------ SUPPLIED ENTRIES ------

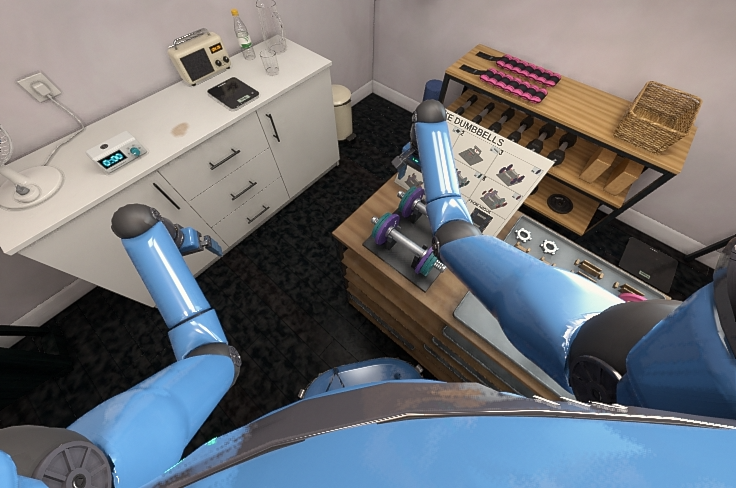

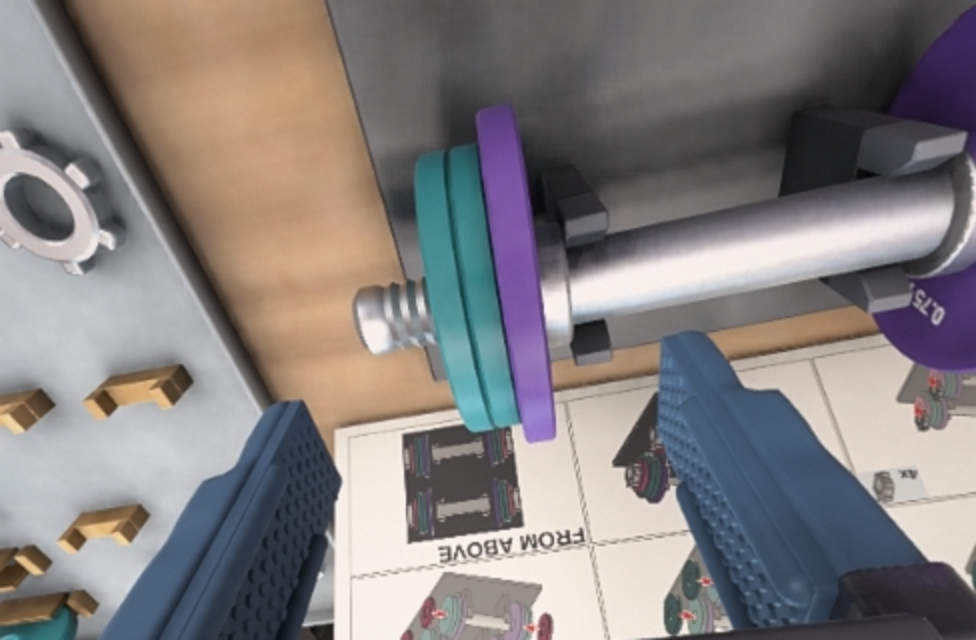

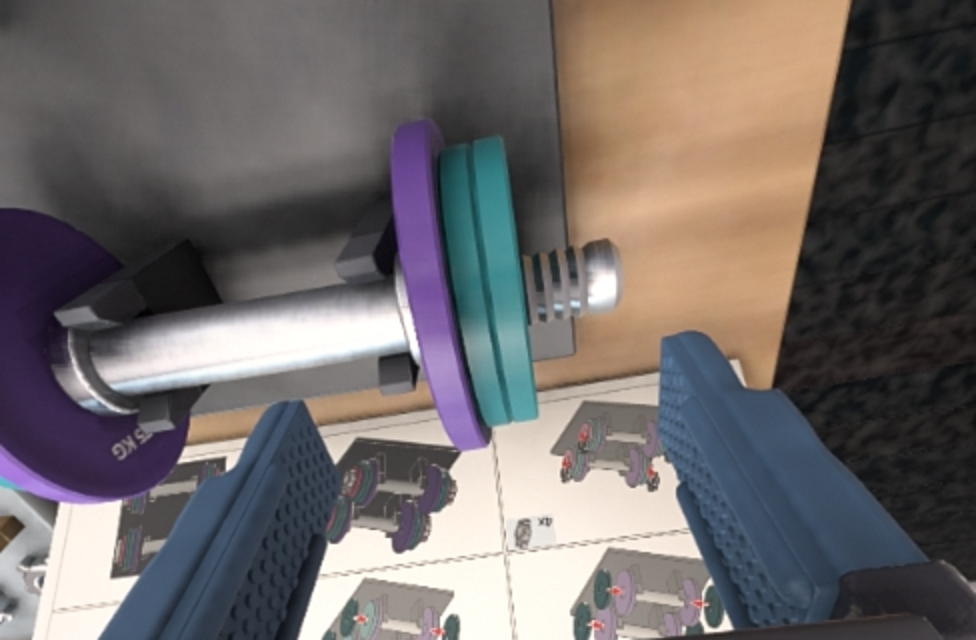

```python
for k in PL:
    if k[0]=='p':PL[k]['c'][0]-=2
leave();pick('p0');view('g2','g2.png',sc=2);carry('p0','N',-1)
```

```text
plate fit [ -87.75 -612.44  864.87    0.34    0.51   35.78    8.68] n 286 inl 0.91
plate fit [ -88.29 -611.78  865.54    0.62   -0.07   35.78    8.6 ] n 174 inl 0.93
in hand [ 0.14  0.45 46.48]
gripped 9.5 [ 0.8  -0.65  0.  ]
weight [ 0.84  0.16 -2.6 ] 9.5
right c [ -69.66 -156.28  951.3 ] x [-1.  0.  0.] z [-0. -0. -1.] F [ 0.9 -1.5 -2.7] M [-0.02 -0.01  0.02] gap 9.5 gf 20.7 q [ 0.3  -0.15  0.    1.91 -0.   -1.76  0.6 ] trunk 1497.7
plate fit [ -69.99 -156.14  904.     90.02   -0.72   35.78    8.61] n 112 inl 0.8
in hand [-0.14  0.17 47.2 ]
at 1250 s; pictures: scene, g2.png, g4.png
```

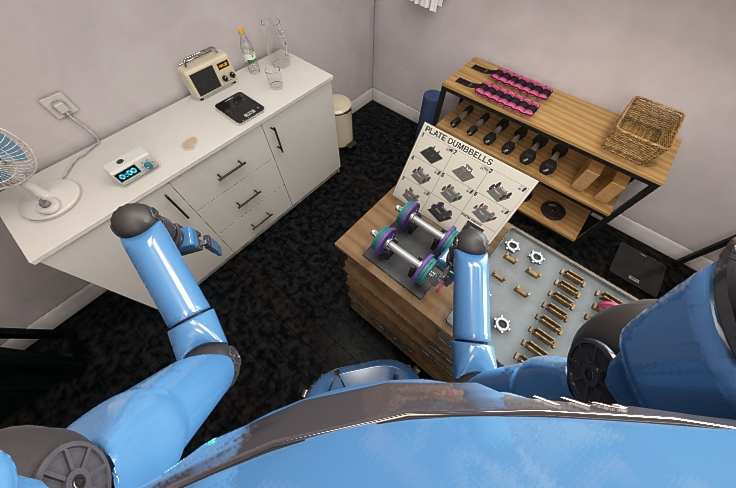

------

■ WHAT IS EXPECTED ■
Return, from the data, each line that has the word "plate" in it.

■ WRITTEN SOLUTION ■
plate fit [ -87.75 -612.44  864.87    0.34    0.51   35.78    8.68] n 286 inl 0.91
plate fit [ -88.29 -611.78  865.54    0.62   -0.07   35.78    8.6 ] n 174 inl 0.93
plate fit [ -69.99 -156.14  904.     90.02   -0.72   35.78    8.61] n 112 inl 0.8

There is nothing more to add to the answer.